Flame-jet ignition of large fuel-air clouds

This paper reports on a series of large-scale flame-jet ignition tests conducted at the Defense Research Establishment Suffield in Canada. The experimental configuration consisted of a steel tube connected to a large plastic bag simulating an unconfined region. The test volumes were filled with fuel-air mixtures employing acetylene, ethylene, propane and vinyl chloride monomer fuels. The nature of the flame jet was controlled by an array of obstacles in the tube and, in many of the tests, by a central circular blockage installed in the exit plane of the tube. Transition to detonation was observed in the bag for acetylene-air mixtures under a variety of geometric conditions.

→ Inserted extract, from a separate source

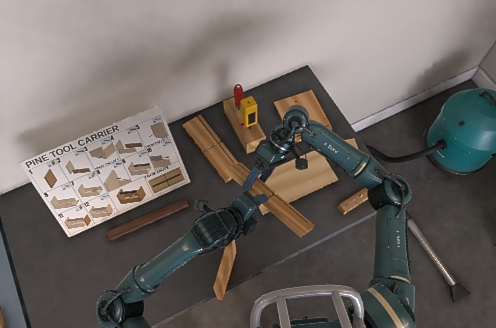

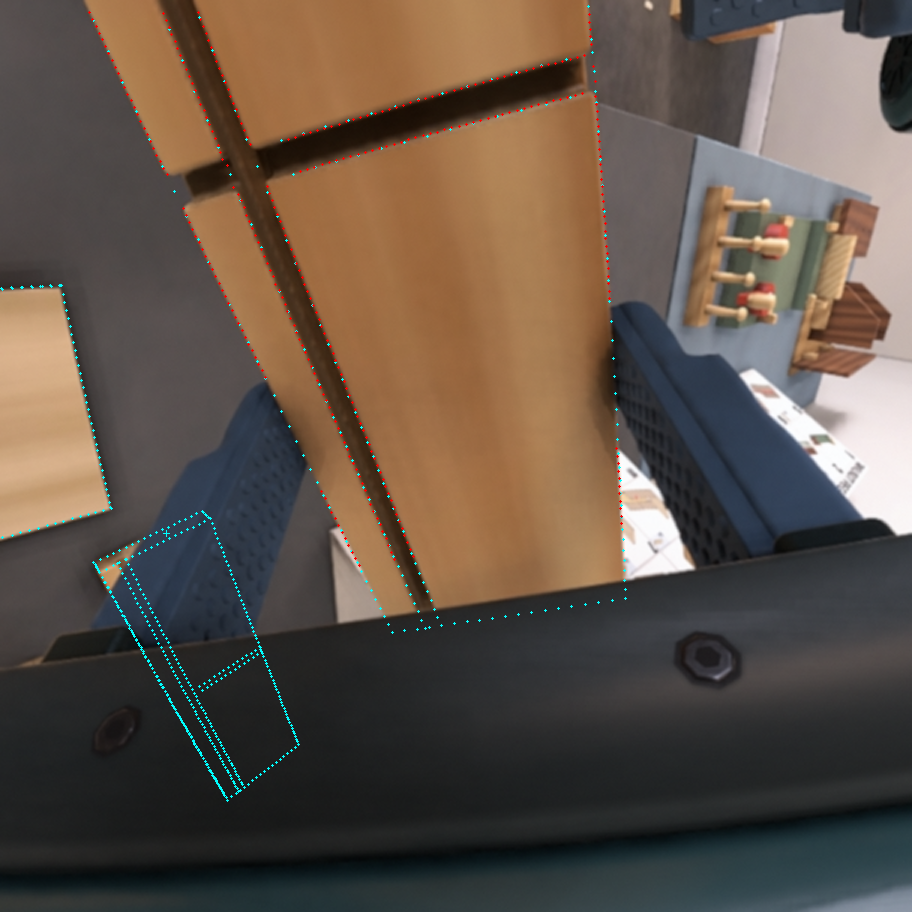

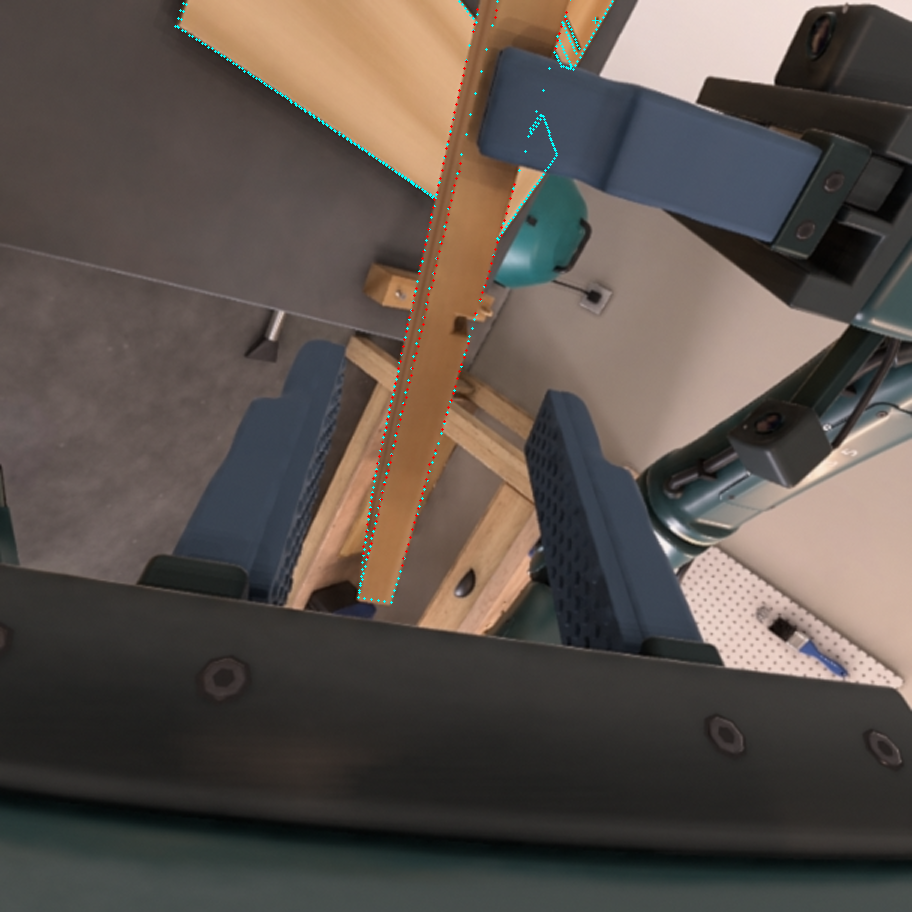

In the case of a flame jet emerging from an open tube, high-speed cinematography and numerical calculations have shown that the entrainment of hot combustion products into the vortex established by the shock-induced flow ahead of the flame is responsible for a sequence of localized explosions which result in shock wave amplification sufficient to initiate detonation. Other modes of transition were observed with the acetylene-air system, including transition downstream of a central blockage, transition due to colliding flame tongues in an asymmetric jet, and transition due to flame/boundary interactions. When the data from all of these experiments are plotted in terms of flame-jet velocity versus the sensitivity of the mixture to detonation, they describe a well-defined relationship. Successful correlation of this diversity of data would suggest that the critical conditions are established by the flame jet and that nearby perturbing boundaries merely trigger the onset of detonation. Although transition to detonation was not observed with the other fuel-air systems, it was found that a significant explosion in the bag could nonetheless occur for the relatively sensitive ethylene-air system, generating pressures approaching 6 bar. Cinematographic coverage has revealed that this is likely the result of a series of “hot spots” or regions of high reactivity developing downstream of the tube exit. Although these mini-explosions do not persist long enough for the critical size of a detonation kernel to be exceeded, the resulting reactive blast wave takes considerable time to decay.